Saya tahu, pasti kalian akan berkata “Tidak perlu memperdulikan lingkungan, jalani saja apa yang menurut kamu baik dan ikuti kata hatimu”, atau mungkin “Hidupmu adalah milikmu sendiri, orang lain tidak berhak mengaturnya”. Percayalah, saya selalu memegang teguh pendirian tersebut. Paling tidak sampai beberapa bulan sebelum usia saya beranjak menuju 26 tahun. Saya sadar betapa saya sangat menikmati hidup ini ketika mengejar mimpi dan menjalani setiap detiknya dengan melakukan berbagai hal yang saya cintai. Berbagai hal yang saya sebut dengan kata passion. Sebuah kata sakti yang mampu membuat saya melakukan berbagai hal menyenangkan yang belum pernah saya bayangkan sebelumnya.
Namun, bukankah manusia harus menjalani perannya sebagai manusia sosial. Manusia tidak dapat hidup sendiri dan selalu memerlukan orang lain untuk menunjang hidupnya. Dalam menjalankan perannya sebagai mahkluk sosial maka manusia harus memenuhi tanggung jawabnya di dalam masyarakat; tanggung jawab yang terbentuk dari sistem norma yang telah berlangsung lama di dalam sendi kehidupan masyarakat.
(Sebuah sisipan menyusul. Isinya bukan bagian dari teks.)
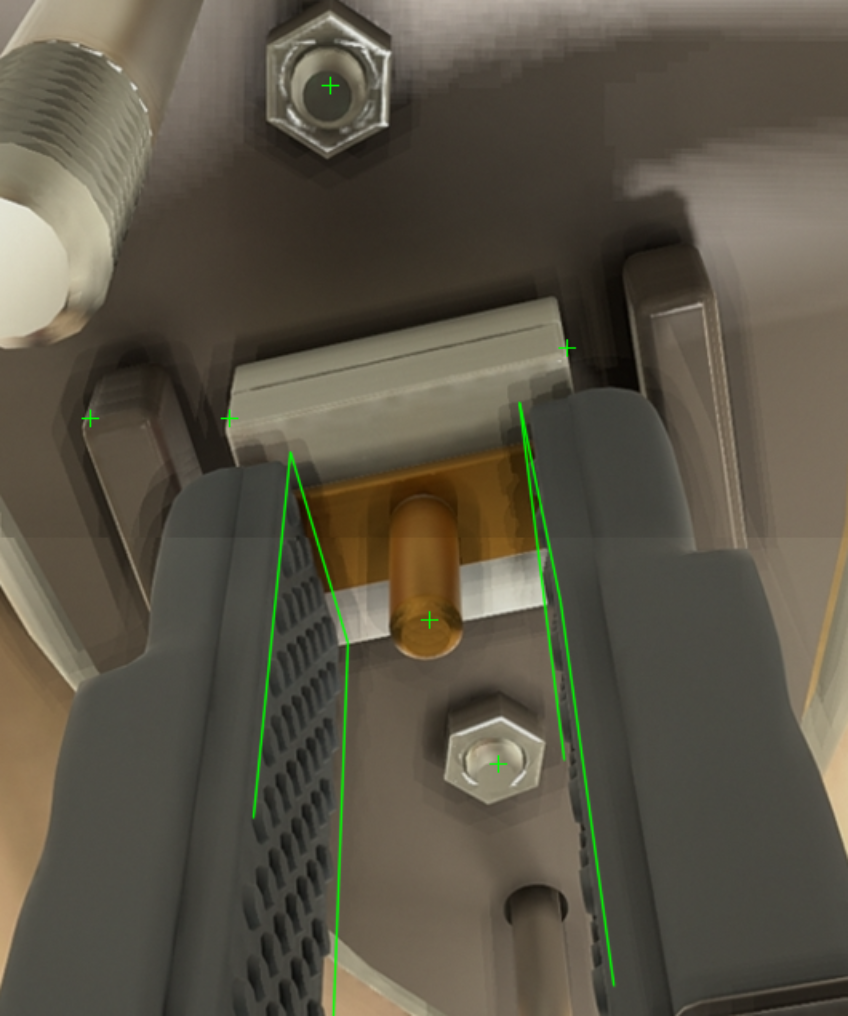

Dan tidak jarang tanggung jawab dan kewajiban sosial ini bertentangan dengan keinginan pribadi.
Beberapa rentetan kejadian yang terjadi dalam beberapa bulan terakhir ini memaksa saya untuk mengevaluasi ulang berbagai hal dari perspektif yang sama sekali berbeda. Ada beberapa keadaan yang saya pun tidak memiliki kuasa untuk mengubahnya. Saya sadar, sebentar lagi peranan saya dalam keluarga akan semakin besar seiring dengan dekatnya masa pensiun kedua orang tua. Saya pun disadarkan bahwa saya tidak bisa bermain-main lagi seperti dahulu kala, ada tanggung jawab besar yang harus saya pikul di depan sana. Menjadi dewasa, menjadi tua, adalah pasti, dan semua itu disertai dengan konsekuensi tanggung jawab yang mau tidak mau harus diambil.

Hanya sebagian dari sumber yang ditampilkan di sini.